In those days, all my nerd pals and I figured the opening up and democratization of the Internet was going to make data available to the world (happened, then we figured out paywalls), we'd allow communication with different peoples around the world (done), we figured it would democratize the world (nope), we felt it would make education cheap and available for all (not completely by any means), and we thought it would be a place of scientific discourse, a place to advance and improve culture and our socities (and this was one of the biggest failures... silos, the anonymity used for abusive behaviours, the focus on monetization) and we thought it would give a voice to the most vulnerable and giving everyone would improve things (naive, and a failure - the marginalized still are, the fascists are using the tech for recruiting, everyone having a voice doesn't actually improve discourse as not all voices are of equal value or validity it turns out).
What we did not see was:
- tech companies so big, so global they would exceed government's ability to pursue
- the power of global scope corporations to control elections by the vast monies they can deploy
- the rise of the ignorant and angry
- the failure of amity and cooperation in governments
- the rise of Russia again and China becoming the worlds coming world power
- management for corporations that is more 'burns and get out with $$$' rather than 'manage as if going concern'
- the potential threats of A.I., of broadcast our presence to the cosmos, and tech like nanites and genetic engineering
- the impact the ubiquity of the net has had on kids - cyberbullying, anxiety when removed from their phones, huge social pressures, access to lots of inappropriate messaging that are not age appropriate
- massive problems with cracking, ransomware, state-sponsored cyberattacks on infrastructure (and hospitals)
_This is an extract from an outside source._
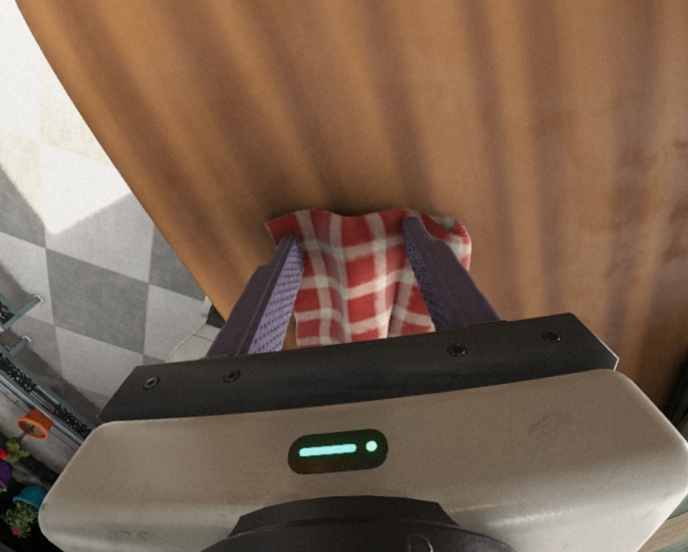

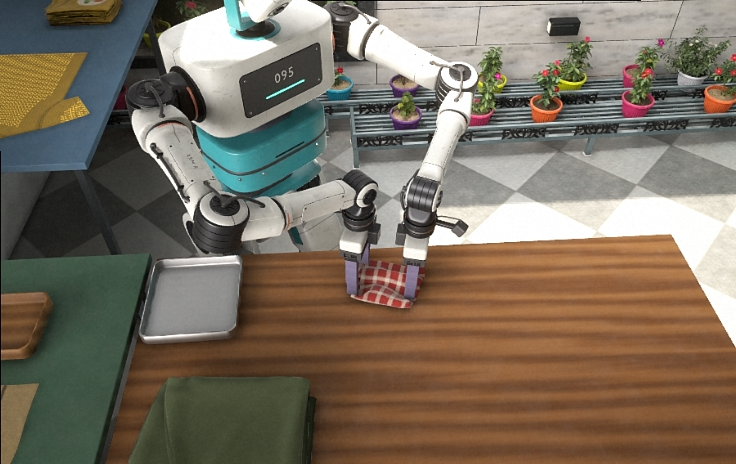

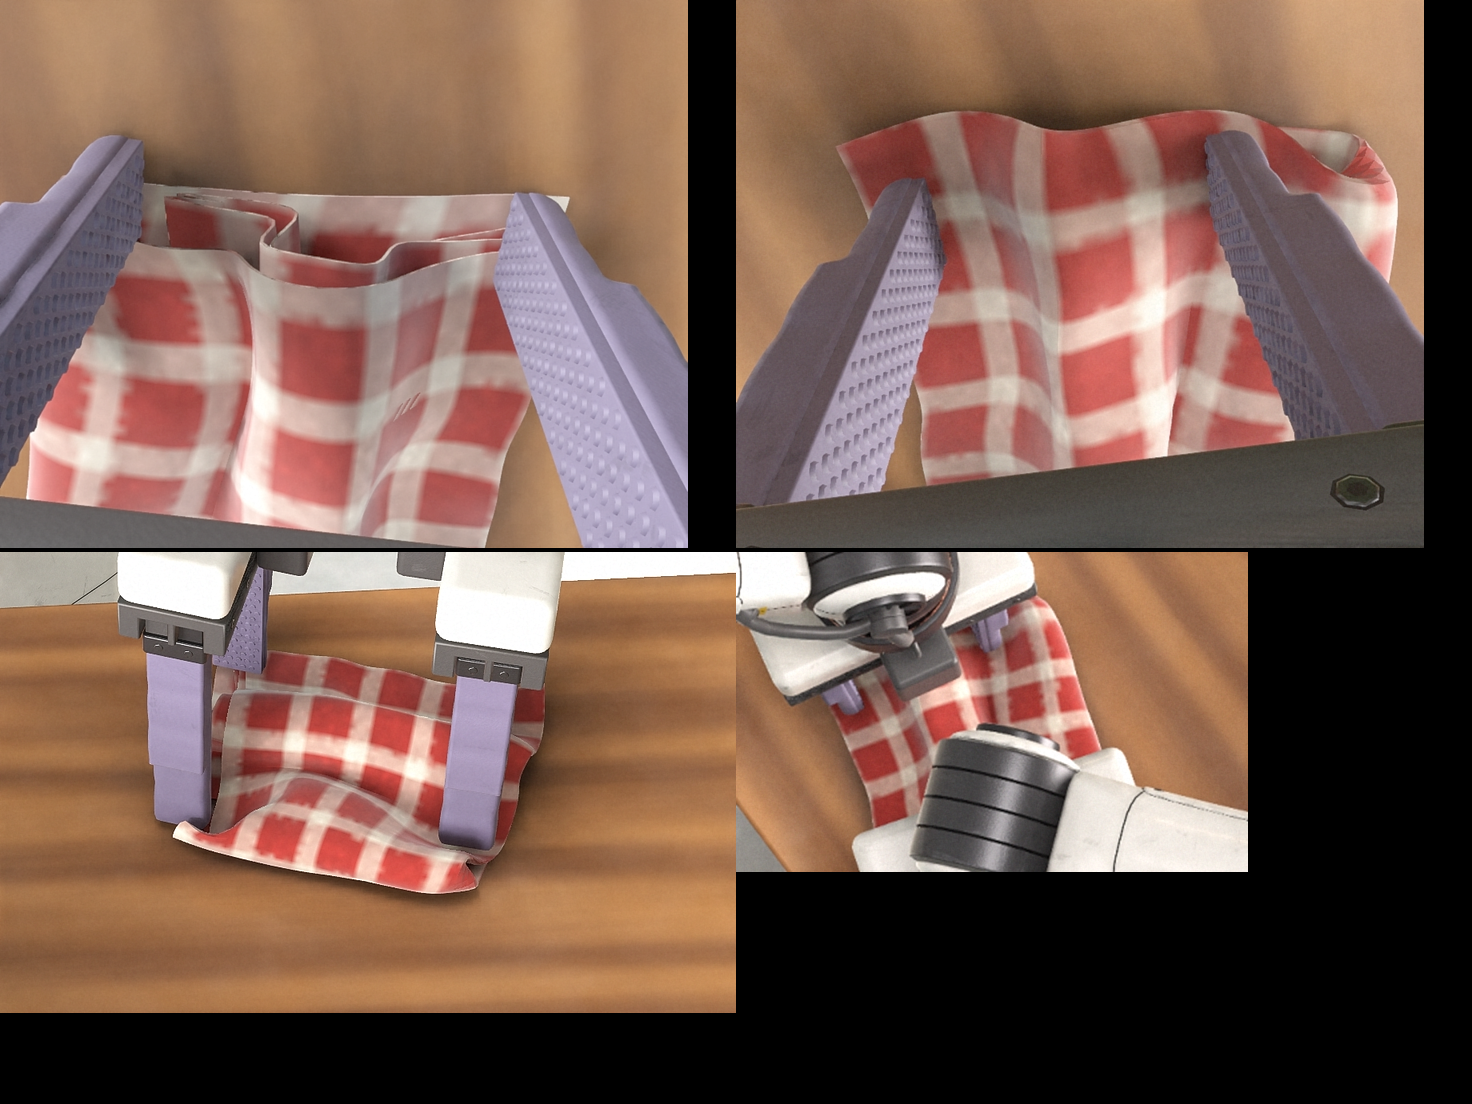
So, I mention that just to say that we looked to the future in the late 80s/early 90s, we were optimistic. We recognized some of the good that could be done, but missed most of the problems. We also missed timelines and many developments we didn't see coming. And some of those have the potential to change how fast advancements occur in the future (national siloing of knowledge, possible near term armed conlficts that could go global, many scientific and commercial enterprises have taken what used to be free or citizen provided knowledge and put them behind paywalls, etc).
Think about my grandfather (gone now) who lived 1898 to 1989. He saw the coming of radio, TV, computers, automobiles, space travel, cures and treatments for many things. That's all to the good. But he saw two world wars (fought in one), nuclear weapons developed and deployed, the cold war, environmental issues rising, etc. Much has changed, but if we look at the situtation on the Russian border now, it looks a lot like before 1939's invasion of Poland.
It's quite easy to think that our fast-advancements are a sign of an amazing future, but it may well be we are more 'Elysium' with the rich living in gated habitats while the world is a poor favella because labour isn't worth much. If that happens, we'll be having a lot less scientific progress at least as long as that exists.